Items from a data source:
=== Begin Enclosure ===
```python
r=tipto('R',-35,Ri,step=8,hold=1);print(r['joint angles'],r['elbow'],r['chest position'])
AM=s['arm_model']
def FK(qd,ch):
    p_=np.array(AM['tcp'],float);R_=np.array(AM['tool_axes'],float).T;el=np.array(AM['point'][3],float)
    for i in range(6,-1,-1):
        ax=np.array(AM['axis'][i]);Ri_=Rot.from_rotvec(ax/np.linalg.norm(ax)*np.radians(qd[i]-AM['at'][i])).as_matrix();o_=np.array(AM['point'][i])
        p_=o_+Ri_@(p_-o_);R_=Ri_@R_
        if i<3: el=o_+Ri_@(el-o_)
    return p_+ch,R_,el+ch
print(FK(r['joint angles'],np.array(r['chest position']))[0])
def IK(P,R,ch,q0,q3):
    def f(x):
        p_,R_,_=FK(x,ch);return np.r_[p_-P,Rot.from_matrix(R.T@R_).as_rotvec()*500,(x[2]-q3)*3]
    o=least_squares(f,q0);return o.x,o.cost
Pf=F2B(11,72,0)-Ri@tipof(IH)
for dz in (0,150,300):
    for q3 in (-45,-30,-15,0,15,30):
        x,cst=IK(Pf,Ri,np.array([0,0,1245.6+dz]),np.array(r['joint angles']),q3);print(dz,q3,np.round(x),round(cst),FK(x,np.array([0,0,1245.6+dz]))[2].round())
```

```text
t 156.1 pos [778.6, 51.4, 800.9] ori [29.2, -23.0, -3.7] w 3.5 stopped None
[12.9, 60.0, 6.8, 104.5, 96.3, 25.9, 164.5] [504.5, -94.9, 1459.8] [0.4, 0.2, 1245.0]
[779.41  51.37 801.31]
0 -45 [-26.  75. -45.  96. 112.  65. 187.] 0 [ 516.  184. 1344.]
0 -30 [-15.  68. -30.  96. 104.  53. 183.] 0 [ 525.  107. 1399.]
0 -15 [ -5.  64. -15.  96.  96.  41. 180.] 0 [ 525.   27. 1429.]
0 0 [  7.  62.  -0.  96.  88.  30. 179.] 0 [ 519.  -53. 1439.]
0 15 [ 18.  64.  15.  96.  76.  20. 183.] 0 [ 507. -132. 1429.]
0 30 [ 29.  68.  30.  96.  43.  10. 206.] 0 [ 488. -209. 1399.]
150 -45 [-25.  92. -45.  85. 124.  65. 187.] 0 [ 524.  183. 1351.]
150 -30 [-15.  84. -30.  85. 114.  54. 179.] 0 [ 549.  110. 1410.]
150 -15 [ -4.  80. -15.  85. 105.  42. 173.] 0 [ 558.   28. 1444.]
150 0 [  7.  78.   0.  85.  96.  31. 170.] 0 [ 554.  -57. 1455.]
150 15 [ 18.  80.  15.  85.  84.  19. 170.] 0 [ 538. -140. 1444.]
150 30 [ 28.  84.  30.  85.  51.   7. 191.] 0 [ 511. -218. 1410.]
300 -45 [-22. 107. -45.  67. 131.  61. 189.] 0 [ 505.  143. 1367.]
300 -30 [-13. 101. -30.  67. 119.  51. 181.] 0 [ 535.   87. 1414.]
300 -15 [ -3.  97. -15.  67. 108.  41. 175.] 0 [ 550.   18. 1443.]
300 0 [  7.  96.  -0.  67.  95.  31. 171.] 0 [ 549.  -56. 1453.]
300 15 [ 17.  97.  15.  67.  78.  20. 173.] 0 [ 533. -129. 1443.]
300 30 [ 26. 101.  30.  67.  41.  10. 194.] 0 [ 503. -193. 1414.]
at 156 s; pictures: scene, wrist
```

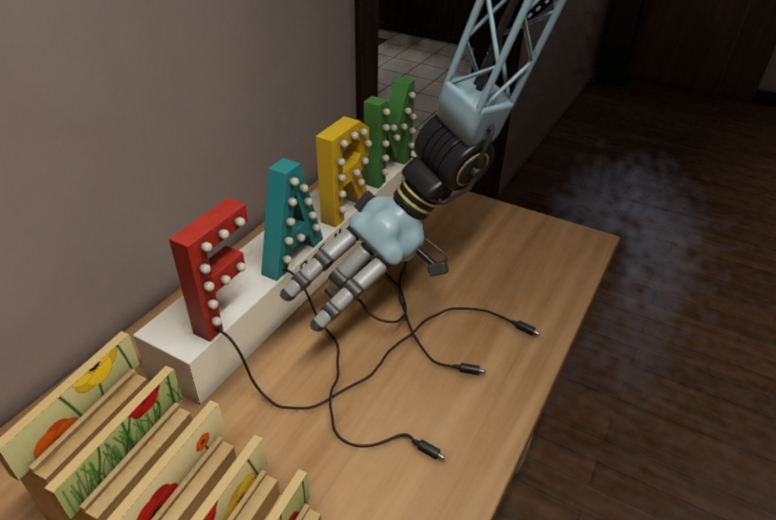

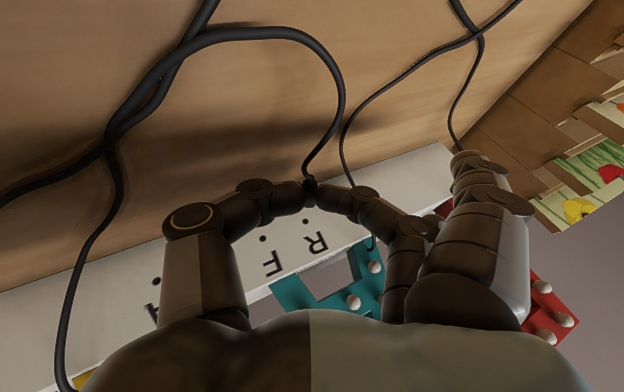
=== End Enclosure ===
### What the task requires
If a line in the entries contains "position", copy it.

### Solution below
r=tipto('R',-35,Ri,step=8,hold=1);print(r['joint angles'],r['elbow'],r['chest position'])
print(FK(r['joint angles'],np.array(r['chest position']))[0])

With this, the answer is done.